Pay special attention to the cases involving military-related technologies sought by foreign countries.

It’s instructive to compare China and Iran’s respective histories of illicit, ahem, procurement efforts. The Chinese have made a sustained, intensive—and successful effort—to obtain, copy and implement American stealth technology … and it shows in the list of spies who got caught trying to export it.

In just the past few years, authorities have apprehended China’s agents trying to buy stealth secrets from a defense contractor—and even propositioning undercover FBI agents to steal secrets for them.

Iran’s illicit procurement in the United States, however, indicates no evidence of any interest on Tehran’s part in obtaining stealth designs. Rather, Iranian agents seek more pressing technologies—ones that are relevant to Iran’s immediate military needs.

Iranian agents and middlemen have tried to export parts for Iran’s decades-old aircraft, navigation equipment for its budding space program, surface-to-air missiles, anti-tank missiles and equipment for the country’s nuclear industry.

For those who still doubt Iran’s stealth capabilities, the most recent video of its purported RQ-170 clone only adds to the skepticism. Much like when the Guards tried to pass off a scaled-down model of the F-313 as a functional aircraft, Iran’s drone-makers appear to have substituted a small model for a full-size RQ-170 clone.

Footage of the supposed clone’s flight, broadcast on state-run TV in Iran, shows an aircraft that seems much smaller than the real RQ-170, which has a 20-meter wingspan. The size discrepancy is especially obvious when you compare the drone to surrounding objects.

The video’s sound effects also don’t exactly inspire confidence in its authenticity. For some reason, Iran’s propaganda hacks felt the need to add loud and clumsy “zoom” sounds every time the drone flies past in the domestically broadcast video.

The strange thing about Iran’s penchant for stealth braggadocio in the face of crippling limitations is how unnecessary it all seems, at least to outsiders.

Iranian special forces were able to sow chaos in Iraq during the American occupation. Tehran’s proxies in the Lebanese militant group Hezbollah are among the world’s most skilled terrorists.

And Iranians have also been playing the role of counterinsurgents, helping the Iraqi government fight Islamic State and the Syrian government brutally suppress the uprising against Bashar Al Assad’s regime.

Despite its martial prowess, Iran’s insistence on pretending its weapons are in the same league as major military powers only ends up making the country look like foolish to an international audience.

Why carry on with the farce? “The value of claiming to have the ability to develop an RQ-170 clone is likely one of domestic propaganda,” Barrie says.

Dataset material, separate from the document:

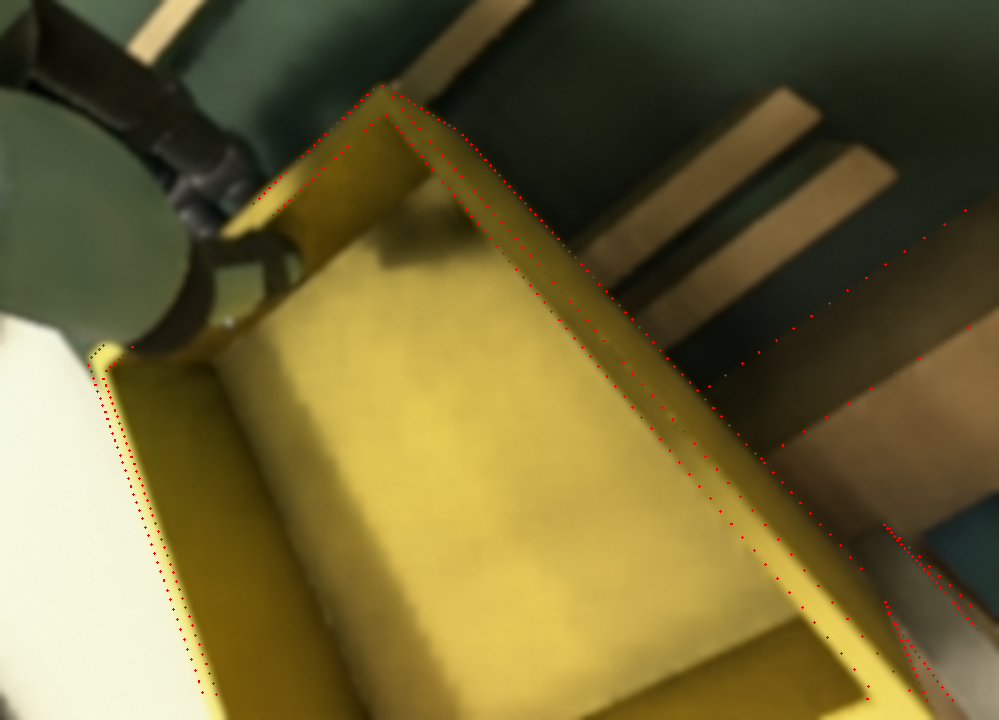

Back home in Iran, authorities try to keep a tight lid on access to the kinds of skeptical international media that will throw a challenge flag on stunts like this.

Many ordinary Iranians will buy the stealth claims simply because they haven’t seen anything that would lead them to believe otherwise. More importantly to Iran’s military and religious rulers, they’ll believe the propaganda that Iran’s behavior—and the sanctions they bring—haven’t isolated the country and brought ruin to its economy.

So laugh at Iran’s rinky-dink RQ-170 toy if you must—it’s pretty hard not to. As long as everyday Iranians can’t hear you, the Guard Corps doesn’t care.